The name comes from Ames, Iowa, where veterinarians at the National Animal Disease Center isolated it from sick cattle in 1981. Because this strain was seen as particularly deadly, it became the most common one for laboratory studies, and was used to test the anthrax vaccine given to military personnel.

In the 1980s, a Virginia company called American Type Culture Collection kept samples of Ames anthrax and sent them to labs around the world - including ones in Iraq, which the United States was helping at the time.

Faced with an enormous haystack and an elusive needle, the FBI investigators requested that every U.S. researcher with access to anthrax send in samples of all possible strains. They ended up with 1,000 samples, according to FBI documents released last week.

The one hope they had for solving the case came from the fact that anthrax DNA can occasionally develop single spelling errors called SNPs.

These errors occur in only about one in a million bacteria as they're grown in culture, microbiologist Hadfield said. That could create tiny but recognizable differences among samples.

Finding those spelling errors isn't easy, researchers say. Such a feat would likely require a complete reading of the genetic codes of various samples and comparing them.

In 2001, biologists had just completed the Human Genome Project, for which they sequenced a small sample of human DNA.

At that time, sequencing an organism's entire genetic code would have taken $1 million and months, Hadfield said. But this technology has advanced rapidly, so now it takes just days and about $25,000.

"As we got better at sequencing, we got a better feel for what the SNPs were and where the occurred," Hadfield said.

Investigators eventually found four such SNP-type mutations that distinguished bacteria used in the attacks from samples of the original Ames strain.

Those four mutations were found in only eight of the 1,000 samples under investigation. This subgroup was labeled RMR-1029.

According to the FBI, all the people with positive samples said they had obtained them from Ivins.

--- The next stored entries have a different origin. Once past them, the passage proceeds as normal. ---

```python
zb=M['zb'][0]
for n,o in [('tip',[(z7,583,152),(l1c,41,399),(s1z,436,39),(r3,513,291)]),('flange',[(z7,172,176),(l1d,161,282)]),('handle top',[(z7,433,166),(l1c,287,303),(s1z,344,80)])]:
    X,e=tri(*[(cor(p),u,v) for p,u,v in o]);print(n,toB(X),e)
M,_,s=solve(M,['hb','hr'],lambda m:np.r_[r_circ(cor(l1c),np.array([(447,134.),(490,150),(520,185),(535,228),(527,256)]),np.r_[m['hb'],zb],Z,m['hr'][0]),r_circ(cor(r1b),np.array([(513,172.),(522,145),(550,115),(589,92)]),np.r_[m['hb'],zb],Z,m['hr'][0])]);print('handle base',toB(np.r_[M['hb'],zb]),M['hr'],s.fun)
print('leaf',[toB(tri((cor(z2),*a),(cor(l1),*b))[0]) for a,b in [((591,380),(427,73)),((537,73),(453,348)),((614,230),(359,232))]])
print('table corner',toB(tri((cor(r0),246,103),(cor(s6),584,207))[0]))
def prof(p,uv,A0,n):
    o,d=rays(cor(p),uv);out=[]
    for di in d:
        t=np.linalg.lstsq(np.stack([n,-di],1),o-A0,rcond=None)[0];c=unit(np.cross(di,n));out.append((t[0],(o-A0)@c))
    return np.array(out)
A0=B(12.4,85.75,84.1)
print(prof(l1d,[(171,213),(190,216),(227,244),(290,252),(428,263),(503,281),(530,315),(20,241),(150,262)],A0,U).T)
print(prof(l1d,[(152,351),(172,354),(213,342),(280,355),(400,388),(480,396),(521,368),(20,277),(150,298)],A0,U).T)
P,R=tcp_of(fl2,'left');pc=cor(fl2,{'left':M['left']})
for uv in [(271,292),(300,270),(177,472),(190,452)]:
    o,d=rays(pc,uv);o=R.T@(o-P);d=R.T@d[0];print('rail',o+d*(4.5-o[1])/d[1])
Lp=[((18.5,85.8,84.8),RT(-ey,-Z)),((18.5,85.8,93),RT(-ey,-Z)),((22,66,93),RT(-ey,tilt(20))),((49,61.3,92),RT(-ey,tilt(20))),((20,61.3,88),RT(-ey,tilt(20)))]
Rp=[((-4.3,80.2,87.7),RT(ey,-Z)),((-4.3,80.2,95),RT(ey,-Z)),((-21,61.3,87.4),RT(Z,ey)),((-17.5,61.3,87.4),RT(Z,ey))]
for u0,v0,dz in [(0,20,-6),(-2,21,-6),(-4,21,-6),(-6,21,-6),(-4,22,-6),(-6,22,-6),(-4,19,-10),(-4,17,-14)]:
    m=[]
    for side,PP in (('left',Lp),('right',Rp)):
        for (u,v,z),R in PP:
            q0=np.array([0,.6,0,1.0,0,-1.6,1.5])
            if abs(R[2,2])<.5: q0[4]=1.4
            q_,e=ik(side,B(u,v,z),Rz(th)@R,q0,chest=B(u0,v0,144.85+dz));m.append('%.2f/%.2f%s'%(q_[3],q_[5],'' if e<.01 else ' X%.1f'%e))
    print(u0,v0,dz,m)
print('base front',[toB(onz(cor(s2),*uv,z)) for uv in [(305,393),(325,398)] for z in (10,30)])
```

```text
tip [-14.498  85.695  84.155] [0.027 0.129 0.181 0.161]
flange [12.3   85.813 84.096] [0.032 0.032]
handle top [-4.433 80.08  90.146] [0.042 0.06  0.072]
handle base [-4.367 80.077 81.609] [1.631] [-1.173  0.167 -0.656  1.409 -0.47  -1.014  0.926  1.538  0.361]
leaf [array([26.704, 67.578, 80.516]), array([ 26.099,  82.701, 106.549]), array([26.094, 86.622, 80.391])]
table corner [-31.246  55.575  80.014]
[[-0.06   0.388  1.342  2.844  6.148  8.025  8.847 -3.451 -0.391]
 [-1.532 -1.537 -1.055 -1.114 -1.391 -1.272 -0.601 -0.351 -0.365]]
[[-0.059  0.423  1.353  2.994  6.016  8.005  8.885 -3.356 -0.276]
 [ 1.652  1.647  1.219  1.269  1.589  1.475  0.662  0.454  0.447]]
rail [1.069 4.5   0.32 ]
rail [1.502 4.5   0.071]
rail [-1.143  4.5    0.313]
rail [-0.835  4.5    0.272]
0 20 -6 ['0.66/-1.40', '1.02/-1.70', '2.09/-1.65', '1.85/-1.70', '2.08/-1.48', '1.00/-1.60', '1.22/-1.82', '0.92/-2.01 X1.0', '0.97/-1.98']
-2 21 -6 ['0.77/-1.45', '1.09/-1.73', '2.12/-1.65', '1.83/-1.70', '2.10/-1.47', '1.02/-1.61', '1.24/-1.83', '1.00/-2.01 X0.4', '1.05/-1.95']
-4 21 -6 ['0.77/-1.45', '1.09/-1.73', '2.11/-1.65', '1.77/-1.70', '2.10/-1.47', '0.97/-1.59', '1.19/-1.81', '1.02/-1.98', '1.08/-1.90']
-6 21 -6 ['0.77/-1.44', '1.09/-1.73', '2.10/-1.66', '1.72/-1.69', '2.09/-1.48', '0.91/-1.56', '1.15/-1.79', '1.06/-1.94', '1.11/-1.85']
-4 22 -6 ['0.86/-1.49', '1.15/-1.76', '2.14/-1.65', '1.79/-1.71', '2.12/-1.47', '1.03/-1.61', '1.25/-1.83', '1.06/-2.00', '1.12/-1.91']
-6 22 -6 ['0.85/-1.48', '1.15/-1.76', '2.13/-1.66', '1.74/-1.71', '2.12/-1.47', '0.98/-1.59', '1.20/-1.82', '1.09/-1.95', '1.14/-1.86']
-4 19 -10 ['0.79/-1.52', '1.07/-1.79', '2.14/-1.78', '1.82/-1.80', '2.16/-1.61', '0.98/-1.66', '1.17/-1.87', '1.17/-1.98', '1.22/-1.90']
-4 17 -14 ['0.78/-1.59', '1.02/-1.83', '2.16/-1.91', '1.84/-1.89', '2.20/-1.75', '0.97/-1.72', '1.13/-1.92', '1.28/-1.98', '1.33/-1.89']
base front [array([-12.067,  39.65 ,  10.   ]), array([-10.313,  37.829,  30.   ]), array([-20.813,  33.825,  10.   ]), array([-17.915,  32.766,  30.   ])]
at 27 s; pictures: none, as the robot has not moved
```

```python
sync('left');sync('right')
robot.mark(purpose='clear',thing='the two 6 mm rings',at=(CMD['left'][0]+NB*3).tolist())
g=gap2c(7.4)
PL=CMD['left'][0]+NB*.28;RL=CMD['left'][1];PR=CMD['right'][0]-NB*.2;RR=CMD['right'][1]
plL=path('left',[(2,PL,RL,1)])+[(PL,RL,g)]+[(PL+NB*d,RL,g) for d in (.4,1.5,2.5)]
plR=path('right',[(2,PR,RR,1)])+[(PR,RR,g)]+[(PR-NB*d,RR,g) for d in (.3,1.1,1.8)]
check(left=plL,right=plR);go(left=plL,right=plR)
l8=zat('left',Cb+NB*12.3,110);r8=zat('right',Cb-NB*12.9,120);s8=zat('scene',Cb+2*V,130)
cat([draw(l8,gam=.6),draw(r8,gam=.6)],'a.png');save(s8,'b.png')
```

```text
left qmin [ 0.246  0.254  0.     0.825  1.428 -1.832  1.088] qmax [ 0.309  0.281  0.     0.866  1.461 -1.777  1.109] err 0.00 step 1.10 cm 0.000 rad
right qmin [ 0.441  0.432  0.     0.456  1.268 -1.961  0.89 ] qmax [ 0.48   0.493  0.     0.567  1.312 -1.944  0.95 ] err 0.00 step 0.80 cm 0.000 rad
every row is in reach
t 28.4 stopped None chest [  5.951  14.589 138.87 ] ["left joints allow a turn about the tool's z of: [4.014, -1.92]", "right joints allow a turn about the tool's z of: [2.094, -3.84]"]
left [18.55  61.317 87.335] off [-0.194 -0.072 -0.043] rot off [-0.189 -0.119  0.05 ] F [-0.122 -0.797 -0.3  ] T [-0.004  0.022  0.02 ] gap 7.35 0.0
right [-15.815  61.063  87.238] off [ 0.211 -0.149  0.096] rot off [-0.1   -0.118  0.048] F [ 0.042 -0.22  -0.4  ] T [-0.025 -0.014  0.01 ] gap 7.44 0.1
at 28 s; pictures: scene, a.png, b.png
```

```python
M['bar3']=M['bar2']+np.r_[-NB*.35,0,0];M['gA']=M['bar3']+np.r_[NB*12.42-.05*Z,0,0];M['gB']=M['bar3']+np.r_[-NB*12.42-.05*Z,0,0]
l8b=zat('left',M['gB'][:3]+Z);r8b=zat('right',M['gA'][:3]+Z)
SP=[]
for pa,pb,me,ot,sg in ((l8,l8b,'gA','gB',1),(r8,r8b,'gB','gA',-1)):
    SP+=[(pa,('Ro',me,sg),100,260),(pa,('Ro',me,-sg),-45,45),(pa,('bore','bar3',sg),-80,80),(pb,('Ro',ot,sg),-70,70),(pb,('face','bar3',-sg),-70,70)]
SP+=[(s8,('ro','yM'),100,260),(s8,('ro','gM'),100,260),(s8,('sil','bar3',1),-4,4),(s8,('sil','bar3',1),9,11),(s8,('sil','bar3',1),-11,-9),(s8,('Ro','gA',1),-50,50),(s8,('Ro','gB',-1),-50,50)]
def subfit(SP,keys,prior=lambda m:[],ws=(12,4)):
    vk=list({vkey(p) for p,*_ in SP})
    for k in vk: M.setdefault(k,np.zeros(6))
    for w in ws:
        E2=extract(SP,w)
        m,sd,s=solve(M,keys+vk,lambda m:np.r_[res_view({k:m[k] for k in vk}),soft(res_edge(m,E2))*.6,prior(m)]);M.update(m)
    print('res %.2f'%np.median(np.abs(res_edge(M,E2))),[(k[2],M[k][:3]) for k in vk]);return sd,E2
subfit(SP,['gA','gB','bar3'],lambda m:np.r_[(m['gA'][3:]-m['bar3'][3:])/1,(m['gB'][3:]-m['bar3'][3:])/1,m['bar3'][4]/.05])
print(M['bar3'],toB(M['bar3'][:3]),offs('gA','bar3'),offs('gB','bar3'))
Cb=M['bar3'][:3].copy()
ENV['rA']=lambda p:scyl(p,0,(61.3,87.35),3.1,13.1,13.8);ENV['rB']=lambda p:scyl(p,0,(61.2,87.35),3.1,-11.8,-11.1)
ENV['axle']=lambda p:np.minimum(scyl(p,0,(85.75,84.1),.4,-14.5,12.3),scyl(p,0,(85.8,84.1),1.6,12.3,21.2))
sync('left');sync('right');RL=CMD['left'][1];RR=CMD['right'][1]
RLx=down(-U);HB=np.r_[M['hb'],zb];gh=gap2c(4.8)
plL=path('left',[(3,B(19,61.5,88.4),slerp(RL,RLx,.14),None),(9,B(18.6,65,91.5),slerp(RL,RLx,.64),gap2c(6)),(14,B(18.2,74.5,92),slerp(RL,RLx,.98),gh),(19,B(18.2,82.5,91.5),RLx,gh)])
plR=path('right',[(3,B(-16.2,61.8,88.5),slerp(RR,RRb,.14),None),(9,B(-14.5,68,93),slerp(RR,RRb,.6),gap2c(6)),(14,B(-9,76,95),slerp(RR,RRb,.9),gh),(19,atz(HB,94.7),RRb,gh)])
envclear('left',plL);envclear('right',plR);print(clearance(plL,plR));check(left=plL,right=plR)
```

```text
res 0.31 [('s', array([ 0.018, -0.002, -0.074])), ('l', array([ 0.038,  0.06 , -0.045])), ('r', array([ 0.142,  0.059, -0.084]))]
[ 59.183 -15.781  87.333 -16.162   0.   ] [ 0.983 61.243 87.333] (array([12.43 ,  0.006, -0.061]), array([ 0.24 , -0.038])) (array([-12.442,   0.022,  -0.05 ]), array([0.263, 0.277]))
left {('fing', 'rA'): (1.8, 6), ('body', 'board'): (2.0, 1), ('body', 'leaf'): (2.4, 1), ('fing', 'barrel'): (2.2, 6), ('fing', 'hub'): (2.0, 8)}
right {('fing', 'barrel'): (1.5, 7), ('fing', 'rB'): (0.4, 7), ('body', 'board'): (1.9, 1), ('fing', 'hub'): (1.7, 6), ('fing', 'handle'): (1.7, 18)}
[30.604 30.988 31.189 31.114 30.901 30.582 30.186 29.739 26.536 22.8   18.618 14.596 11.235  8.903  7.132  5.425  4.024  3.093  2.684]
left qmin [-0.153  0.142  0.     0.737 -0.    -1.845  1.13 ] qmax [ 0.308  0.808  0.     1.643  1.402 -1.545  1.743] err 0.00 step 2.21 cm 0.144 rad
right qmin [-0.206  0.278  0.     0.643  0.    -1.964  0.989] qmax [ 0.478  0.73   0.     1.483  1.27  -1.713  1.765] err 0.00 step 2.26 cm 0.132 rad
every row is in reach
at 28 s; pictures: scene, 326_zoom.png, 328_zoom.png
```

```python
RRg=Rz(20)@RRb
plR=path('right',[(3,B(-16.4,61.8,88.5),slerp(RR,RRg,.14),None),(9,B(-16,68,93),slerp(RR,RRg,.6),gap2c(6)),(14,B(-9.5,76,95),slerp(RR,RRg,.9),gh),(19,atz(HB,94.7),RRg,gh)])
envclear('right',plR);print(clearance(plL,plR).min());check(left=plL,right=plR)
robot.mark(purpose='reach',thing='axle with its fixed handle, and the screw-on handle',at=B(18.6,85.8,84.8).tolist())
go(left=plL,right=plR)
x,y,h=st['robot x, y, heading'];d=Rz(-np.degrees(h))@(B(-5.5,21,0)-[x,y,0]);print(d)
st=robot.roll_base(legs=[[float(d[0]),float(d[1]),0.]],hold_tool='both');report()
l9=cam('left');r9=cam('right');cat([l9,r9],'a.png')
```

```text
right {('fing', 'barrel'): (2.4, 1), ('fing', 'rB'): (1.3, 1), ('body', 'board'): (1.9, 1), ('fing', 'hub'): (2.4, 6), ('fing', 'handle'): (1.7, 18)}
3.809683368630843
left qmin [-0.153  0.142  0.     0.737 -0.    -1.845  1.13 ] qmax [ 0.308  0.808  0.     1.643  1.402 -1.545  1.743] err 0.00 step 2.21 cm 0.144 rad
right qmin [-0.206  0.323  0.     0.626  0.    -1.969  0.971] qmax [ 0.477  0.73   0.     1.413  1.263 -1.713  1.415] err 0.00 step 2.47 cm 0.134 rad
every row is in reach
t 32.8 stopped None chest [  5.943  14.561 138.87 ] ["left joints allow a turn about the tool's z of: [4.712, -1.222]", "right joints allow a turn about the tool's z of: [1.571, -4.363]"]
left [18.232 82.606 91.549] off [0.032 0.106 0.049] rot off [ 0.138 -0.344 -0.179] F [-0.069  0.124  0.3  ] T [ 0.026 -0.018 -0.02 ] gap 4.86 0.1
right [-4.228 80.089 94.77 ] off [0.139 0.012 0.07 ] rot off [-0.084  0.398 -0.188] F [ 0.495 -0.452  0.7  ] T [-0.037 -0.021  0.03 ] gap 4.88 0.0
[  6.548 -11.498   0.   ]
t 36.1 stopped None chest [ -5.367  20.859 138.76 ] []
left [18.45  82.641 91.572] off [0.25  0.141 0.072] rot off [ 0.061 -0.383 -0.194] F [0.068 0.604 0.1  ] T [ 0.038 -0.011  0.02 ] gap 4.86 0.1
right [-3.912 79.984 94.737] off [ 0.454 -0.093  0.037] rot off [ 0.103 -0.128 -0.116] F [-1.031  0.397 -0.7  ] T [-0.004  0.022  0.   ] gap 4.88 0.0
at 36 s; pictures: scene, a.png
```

But the sample Ivins initially provided in 2002 tested negative for the four key mutations.

In 2004, the documents say, investigators entered Ivins' lab and seized samples, including the "parent" flask that had allegedly supplied the other positive RMR-1029 samples.

The bacteria in that flask allegedly carried the four telltale mutations.

That analysis alone, however, doesn't rule out researchers who worked with the eight samples.

The documents cited other evidence against Ivins, including the source of envelopes used in the mailings and his inability to explain the unusually long hours he spent in his lab before the fall of 2001.

Investigators also presented e-mail messages, allegedly sent by Ivins to colleagues, revealing his struggle with depression and other emotional problems.

Many scientists want more information than the FBI has provided so far - on how it is so sure that Ivins was the right suspect and worked alone, how he carried off the deadly attacks, and why.

Richard Spertzel, a bioweapons expert who worked at the same army lab as Ivins, said the perpetrator had used a sophisticated process to turn the spores into the deadly powder used in the attacks.

He said the machine in Ivins' lab known as a lyophilizer is a common piece of equipment used to dry spores and would not by itself allow someone to create the 1.5- to 3-micron particles used in the attacks.

"He must have used some other new technique that we don't know about," he said.

Spertzel said he found it unlikely that someone acting alone could have created the anthrax used in 2001. "I'd like to see the details behind the hype."